I continue walking despite not seeing any weight loss, or feeling strong enough to run, especially with a niggling injury that makes me walk slowly. It’s an overuse problem from bicycling, age, overweight, the usual. So I stretch, foam roll, use ice and lotions (irregularly), take an anti-inflammatory herb, got new shoes, and try to eat better. I may try some physical therapy and Epsom salt soaks. A sports doctor said I didn’t need to stop, which was a relief because I would just gain weight, lose conditioning and be in a bad mood. It’s taking a while to heal, but I’m getting there. Slow walking is actually relaxing.

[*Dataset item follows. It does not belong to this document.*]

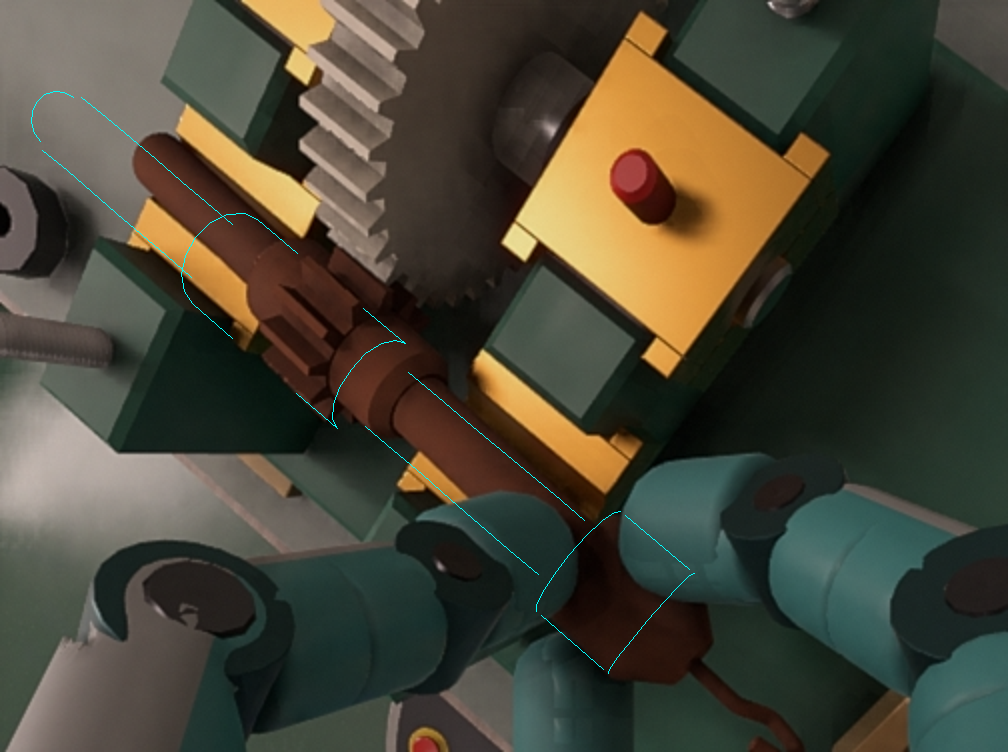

It’s a luxury to not have be walking all over a farm or other work site. So it’s the least I can do. Walking about 550-600 miles a year, on top of all the daily steps I take, is a real gift I give myself. At a deeper level, it’s another form of Buddhist meditation. I don’t do actual walking meditation, which is usually slower and in a circle. But I try to be in the moment, breath deeply and mindfully, and attempt to find some peace and quiet amidst the noise and haste. Some days I succeed more than others. Some day I may not be able to go without a cane or walker, or at all, in which case you’ll find me out there on my daily wheelchair ride. Someday before then I hope to be able to do some hiking; I’ll call myself A Dude Ahikes. Until then, I’m a walking dude.
Tell me about your walks. What do you see? What do you like about it? If you don’t walk but can, why?